Confessions of an Entrepreneur
How I won and what I lost - greed, misery, and a house on a hill
Confession 1: What
When you pitch your startup in Silicon Valley, your personal story must demonstrate how everything in your life led you to this very moment, showing that you are singularly capable of bringing this exciting and novel idea to fruition. The entrepreneur disrupting the sneaker industry says, “I recall my struggles tying shoes at four years old…” and documents the frustrations he felt throughout his life regarding the lack of shoe machine-washability, how his shoes hindered him in his athletic career, how he came to realize that everything—athleticism, innovation, space travel, the very essence of human wellbeing—comes down to shoes. And he is out to fix that.
I told such a story about my own startup, like everyone else. I started a healthcare technology company in 2015, which would allegedly revolutionize the quality of healthcare in our country, a mission, I said, born of the years I had spent struggling with chronic health issues. My mother spent her career as a doctor and became disillusioned with the insurance-led rat race that the profession had become; my father is a computer scientist: how poetic that their daughter would start a healthcare technology company. You could call it fate? This is how I told it in pitch meetings, at networking events, on panels.
What we actually did, plainly, was provide a software tool for doctors to perform a required reporting task, sending metrics on their patient care to Medicare, the government healthcare program for the elderly.
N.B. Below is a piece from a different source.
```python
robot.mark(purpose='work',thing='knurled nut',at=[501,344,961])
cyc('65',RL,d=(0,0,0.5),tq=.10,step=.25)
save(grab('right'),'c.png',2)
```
We basically offered a service like TurboTax to help people more easily do some government reporting, and there were plenty of established small businesses doing the same thing with more excel spreadsheets (the disruptees, if you will). My co-founder and I used to joke that the competitive advantage of our company was that it was way too boring for most entrepreneurs to even consider doing.
While I do think we did the government reporting fairly well, at least in the later years, we were pretty far from revolutionizing healthcare. Everyone needs to start somewhere, and that wasn’t what caused me so much angst. What grated against my conscience was the fact that I couldn’t just say what we did. What nagged at my brain stem was that we picked the business primarily because we thought it was a good business, but that wasn’t reason enough in Silicon Valley, and I felt compelled to bring my personal health and family lineage in to back up the story. My story was close enough to the truth that it could be called the truth, but I can’t call it truth because, after all, I didn’t believe it. I suppose, then, I would call it a lie.
Confession 2: Who
I remember during the first year of my startup, when my distaste for the whole game was beginning to emerge, sitting in an audience of founders listening to an adored investor, an older man with a deep crease between his eyes and a booming voice, speak about his favorite startup CEO. This CEO was ruthless about hard work, we were told. If this CEO saw an employee reading a newspaper in the office, he would rip it out of the employee’s hands and throw it out the window. I am certain that this CEO got very rich and made the investor very rich, otherwise we wouldn’t have been hearing about him. That it was a gray-haired man on stage and a newspaper featured in the story could have offered me some comfort that this advice might have been dated, or at least not absolute. But I did not feel any relief. Hearing the story, I felt a mixture of disdain for this dreadful CEO character and an overwhelming guilt that I couldn’t operate that way. The whole situation implied, given who was on stage and who was in the audience, that being hardcore and ruthless was the way someone becomes a winner in this place.
My character was the opposite of the archetypal Silicon Valley entrepreneur. I was risk averse, detail-oriented, introverted, allergic to exaggeration, introspective, highly sensitive to the emotions in the room, quick to take offense, and habitually scanning for danger. It quickly became clear to me that these traits were liabilities, beta characteristics that would get in the way of bold vision and ruthless pursuit, and they threatened to render me a failure while all the other valiant and strapping people in the audience around me rocketed forward in the race of life. Perversely, my unfitness for it all made me even more determined not to turn away from the icky scene, but rather to lean in, (and how that insidious phrase goaded me on). The goal posts had been set and I was in the game. I would show that I was a worthy competitor. I would show that I was the type of person that is talked about on stage.